La respiración de Óscar se detuvo. ¿Lo decía en
serio?
—Vamos, no me mires como si hubieras visto un
fantasma. Adelante, ve a la Parcela y cógela. Esa rosa, hijo, es la flor de la
vida y la muerte, de la esperanza y, por supuesto, del amor. Te lo aseguro. —Y
regresó esa mirada distante.
Óscar no sabía qué decir. Estaba nervioso y el
corazón le latía a una velocidad inimaginable. Quizás le parecería anticuado y
le rechazaría, sin embargo, como decía su abuelo, no debía esperar más; de su
estómago parecía estar a punto de salir un gusano atravesándolo, y Elena podía
encontrar otro chico o irse a vivir a cualquier otro lugar.
Así pues, sin más demora, le dio las gracias a
su abuelo, un beso en la mejilla, y salió corriendo lleno de entusiasmo y
alegría, dejando al anciano en el umbral de la puerta, y olvidándose del poco
oxígeno de la bombona.
El abuelo dirigió la mirada al espejo sobre el
mueble de la entradita, frente a él. En él vio el reflejo de su nieto cada vez
más pequeño, y a él mismo. Un anciano con tubos nasales permanentes, dependiente
de bombonas de oxígeno. Hasta hace una semana y media, aún tenía fuerzas para
andar y regañar de vez en cuando a Óscar. Le regañaba mucho, incluso aunque no
tuviera culpa de nada; simplemente lo hacía para que espabilara, pues la vida
no da nada gratis. Sin embargo, ahora ya no podía siquiera hablar sin
fatigarse.
Pero al menos, su hora había llegado. Porque
esa flor, aquella bella rosa, había crecido en el mismo lugar en que enterró a
su mujer clandestinamente con la ayuda de un viejo amigo. Ella misma se lo
dijo, era su voluntad. La de ambos, mejor dicho; según ella, esa era la única
manera de estar siempre juntos si la muerte se le adelantaba a uno antes que al
otro.
Y aparte de ser la flor de la vida y la muerte,
de la esperanza y el amor, como le había dicho a Óscar, era la señal que el
abuelo había estado esperando de su mujer para reunirse con ella. Sabía que lo
era. Sabía que, de alguna misteriosa manera, ella la había hecho crecer.

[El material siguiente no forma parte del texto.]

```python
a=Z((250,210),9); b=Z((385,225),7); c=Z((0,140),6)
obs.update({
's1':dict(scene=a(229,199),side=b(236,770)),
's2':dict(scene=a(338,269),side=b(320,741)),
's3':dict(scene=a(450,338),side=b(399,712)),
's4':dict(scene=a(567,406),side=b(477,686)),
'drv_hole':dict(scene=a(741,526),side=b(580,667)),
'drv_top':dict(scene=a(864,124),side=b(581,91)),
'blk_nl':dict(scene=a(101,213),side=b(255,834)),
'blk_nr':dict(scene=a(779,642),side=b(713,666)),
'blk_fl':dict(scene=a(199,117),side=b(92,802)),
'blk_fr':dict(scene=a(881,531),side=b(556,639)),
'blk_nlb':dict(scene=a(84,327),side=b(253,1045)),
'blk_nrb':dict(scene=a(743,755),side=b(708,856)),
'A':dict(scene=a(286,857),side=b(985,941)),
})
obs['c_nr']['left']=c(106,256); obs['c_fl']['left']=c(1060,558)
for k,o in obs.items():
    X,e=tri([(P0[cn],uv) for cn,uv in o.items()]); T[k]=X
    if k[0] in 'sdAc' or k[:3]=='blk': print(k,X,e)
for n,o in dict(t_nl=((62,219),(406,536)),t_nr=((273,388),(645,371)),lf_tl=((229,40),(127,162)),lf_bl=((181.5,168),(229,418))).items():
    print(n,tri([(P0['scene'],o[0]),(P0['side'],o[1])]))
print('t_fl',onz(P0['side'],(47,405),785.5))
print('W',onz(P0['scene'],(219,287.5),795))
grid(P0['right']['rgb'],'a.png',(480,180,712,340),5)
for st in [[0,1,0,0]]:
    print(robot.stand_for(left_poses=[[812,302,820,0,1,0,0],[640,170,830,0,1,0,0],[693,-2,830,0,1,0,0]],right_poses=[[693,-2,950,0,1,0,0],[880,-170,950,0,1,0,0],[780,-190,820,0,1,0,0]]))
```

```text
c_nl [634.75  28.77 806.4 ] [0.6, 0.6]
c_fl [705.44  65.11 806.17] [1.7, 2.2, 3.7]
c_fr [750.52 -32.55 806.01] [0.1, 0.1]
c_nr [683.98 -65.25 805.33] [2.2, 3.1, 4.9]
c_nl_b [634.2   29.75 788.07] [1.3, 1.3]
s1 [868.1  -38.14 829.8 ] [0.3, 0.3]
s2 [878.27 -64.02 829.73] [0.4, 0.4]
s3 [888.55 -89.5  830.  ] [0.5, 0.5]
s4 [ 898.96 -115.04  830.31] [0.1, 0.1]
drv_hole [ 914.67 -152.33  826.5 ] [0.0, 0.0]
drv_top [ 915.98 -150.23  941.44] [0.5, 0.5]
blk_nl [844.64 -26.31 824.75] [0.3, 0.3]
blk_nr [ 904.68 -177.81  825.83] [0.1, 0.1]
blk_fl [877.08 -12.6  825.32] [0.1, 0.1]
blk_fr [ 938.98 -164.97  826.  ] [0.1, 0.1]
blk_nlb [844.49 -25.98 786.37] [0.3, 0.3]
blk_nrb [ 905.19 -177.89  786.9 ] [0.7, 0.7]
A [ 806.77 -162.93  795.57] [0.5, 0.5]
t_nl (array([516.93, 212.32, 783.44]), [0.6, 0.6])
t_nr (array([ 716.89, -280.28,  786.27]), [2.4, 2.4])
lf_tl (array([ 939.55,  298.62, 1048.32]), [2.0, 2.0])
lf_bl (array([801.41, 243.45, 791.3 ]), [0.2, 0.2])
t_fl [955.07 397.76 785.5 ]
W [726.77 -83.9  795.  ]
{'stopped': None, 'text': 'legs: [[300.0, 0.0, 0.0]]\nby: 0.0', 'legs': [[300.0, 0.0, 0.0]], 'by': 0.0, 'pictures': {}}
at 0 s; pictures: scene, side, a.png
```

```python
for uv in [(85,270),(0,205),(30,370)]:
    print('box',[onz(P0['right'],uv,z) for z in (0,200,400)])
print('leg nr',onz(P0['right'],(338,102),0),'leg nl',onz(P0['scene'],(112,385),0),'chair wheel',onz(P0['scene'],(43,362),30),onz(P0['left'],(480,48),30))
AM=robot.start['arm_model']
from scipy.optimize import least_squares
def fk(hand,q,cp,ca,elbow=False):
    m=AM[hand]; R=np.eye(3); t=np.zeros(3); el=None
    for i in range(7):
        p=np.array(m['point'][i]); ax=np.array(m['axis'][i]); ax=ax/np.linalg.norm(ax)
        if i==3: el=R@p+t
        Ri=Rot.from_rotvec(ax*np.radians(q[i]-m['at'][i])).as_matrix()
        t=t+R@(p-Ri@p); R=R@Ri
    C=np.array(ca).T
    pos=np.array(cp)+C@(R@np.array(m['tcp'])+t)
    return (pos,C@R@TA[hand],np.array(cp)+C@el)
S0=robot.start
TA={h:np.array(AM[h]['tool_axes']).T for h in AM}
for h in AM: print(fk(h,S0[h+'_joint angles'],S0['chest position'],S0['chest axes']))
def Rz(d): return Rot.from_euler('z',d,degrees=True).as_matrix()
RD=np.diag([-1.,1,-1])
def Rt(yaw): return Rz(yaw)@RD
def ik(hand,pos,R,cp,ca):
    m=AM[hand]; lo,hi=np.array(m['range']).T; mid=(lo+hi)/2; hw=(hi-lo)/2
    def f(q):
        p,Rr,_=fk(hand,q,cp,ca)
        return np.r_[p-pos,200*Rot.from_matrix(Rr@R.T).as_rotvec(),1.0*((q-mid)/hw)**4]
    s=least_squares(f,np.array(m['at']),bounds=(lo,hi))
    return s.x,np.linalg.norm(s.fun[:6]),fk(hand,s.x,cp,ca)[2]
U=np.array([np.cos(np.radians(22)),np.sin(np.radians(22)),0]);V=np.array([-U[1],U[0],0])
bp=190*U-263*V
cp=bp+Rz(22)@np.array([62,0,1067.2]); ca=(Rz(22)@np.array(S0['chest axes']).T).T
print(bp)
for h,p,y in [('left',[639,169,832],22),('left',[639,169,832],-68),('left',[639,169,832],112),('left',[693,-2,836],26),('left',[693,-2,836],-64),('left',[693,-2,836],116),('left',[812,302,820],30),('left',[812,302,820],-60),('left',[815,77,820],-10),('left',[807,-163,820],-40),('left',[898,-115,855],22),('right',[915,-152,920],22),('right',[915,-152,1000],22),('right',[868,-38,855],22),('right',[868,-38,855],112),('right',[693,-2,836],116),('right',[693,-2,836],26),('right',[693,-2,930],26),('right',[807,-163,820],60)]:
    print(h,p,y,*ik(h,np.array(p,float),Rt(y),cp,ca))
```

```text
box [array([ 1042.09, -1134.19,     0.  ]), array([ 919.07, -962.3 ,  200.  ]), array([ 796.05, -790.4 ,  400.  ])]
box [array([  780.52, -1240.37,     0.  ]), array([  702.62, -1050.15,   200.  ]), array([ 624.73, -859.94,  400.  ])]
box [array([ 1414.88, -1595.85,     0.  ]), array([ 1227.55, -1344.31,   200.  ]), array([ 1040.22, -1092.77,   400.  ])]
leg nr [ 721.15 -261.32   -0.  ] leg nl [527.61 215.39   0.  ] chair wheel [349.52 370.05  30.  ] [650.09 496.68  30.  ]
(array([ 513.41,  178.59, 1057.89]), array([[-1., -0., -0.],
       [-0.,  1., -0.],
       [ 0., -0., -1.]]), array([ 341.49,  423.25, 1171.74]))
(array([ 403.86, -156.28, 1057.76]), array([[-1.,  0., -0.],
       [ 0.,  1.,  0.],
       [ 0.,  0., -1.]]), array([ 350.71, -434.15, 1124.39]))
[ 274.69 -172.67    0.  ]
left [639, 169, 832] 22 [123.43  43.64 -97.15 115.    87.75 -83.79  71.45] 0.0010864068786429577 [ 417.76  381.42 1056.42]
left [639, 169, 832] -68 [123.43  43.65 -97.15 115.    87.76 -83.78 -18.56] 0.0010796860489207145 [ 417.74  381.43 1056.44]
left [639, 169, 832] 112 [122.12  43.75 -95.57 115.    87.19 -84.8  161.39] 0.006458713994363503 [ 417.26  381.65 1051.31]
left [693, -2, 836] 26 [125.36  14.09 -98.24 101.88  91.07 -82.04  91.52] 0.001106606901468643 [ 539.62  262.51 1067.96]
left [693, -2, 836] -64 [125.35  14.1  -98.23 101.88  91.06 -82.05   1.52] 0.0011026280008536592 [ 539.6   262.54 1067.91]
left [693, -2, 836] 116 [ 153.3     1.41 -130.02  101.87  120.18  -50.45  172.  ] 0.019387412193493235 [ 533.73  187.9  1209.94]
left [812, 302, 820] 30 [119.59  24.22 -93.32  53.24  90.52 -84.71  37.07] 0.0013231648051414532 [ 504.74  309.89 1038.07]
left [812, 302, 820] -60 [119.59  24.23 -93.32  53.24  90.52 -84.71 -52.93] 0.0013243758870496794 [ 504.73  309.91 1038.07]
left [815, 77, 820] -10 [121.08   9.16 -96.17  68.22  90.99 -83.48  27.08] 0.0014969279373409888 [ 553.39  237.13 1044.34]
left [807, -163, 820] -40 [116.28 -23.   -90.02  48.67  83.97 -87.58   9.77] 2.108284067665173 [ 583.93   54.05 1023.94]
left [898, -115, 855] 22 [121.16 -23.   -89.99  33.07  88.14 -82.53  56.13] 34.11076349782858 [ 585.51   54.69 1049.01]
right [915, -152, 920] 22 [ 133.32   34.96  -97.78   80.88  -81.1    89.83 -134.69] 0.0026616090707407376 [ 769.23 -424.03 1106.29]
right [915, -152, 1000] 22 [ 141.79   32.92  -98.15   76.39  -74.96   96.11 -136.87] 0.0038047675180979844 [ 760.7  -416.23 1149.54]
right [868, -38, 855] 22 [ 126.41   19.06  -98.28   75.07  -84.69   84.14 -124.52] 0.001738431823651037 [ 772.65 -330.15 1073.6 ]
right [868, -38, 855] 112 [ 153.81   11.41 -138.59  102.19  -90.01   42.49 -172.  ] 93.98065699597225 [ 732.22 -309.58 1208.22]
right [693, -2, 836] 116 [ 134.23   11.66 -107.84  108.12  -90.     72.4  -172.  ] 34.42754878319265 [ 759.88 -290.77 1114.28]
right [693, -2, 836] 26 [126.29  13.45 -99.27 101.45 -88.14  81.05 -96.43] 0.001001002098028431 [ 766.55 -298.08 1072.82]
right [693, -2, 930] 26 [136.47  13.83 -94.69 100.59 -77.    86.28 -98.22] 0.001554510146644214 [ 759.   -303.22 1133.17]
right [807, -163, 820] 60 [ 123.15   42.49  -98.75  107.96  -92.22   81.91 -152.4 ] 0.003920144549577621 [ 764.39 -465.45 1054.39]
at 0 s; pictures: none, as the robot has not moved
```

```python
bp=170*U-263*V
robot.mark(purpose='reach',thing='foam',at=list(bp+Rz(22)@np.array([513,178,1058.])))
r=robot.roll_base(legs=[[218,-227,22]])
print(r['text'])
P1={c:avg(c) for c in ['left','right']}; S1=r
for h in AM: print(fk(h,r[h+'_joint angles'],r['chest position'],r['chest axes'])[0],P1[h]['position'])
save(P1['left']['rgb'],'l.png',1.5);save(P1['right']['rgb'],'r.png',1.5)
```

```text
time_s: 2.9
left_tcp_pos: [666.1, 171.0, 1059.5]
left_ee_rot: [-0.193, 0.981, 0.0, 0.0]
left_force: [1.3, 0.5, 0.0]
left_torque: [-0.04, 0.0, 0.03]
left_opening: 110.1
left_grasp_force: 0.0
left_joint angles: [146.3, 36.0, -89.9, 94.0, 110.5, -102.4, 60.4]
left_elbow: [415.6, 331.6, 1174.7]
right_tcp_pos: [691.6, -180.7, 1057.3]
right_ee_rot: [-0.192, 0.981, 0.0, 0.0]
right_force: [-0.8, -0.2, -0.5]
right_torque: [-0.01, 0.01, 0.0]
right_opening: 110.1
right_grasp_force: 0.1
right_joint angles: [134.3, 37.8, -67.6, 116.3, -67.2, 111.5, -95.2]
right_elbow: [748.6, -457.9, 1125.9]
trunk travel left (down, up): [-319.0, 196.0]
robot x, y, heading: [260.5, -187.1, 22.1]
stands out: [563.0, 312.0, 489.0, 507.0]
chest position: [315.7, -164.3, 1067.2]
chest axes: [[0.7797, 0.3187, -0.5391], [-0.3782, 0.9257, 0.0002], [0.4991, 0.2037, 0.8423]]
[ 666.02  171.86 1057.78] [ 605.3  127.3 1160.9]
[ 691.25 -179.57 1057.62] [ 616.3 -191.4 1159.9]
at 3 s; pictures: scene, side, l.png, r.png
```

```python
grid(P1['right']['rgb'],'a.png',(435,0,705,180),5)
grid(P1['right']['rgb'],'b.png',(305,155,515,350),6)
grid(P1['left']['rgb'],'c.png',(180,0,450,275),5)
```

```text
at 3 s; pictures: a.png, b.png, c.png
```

Cerró los ojos lentamente soltando un largo y
penoso suspiro sibilante y, justo antes de que todo se quedara a oscuras, le
pareció vislumbrar entre las finas rendijas de sus párpados el reflejo de una
persona en el espejo. Estaba seguro de que no era el suyo. Tampoco el de Óscar.
Y mucho menos el de su hija.
Entonces, en el mismo instante en que Óscar Casas arrancaba la rosa para llevársela a Elena, la aguja del indicador redondo sobrepasó la marca roja, y cayó inerte sobre el cero.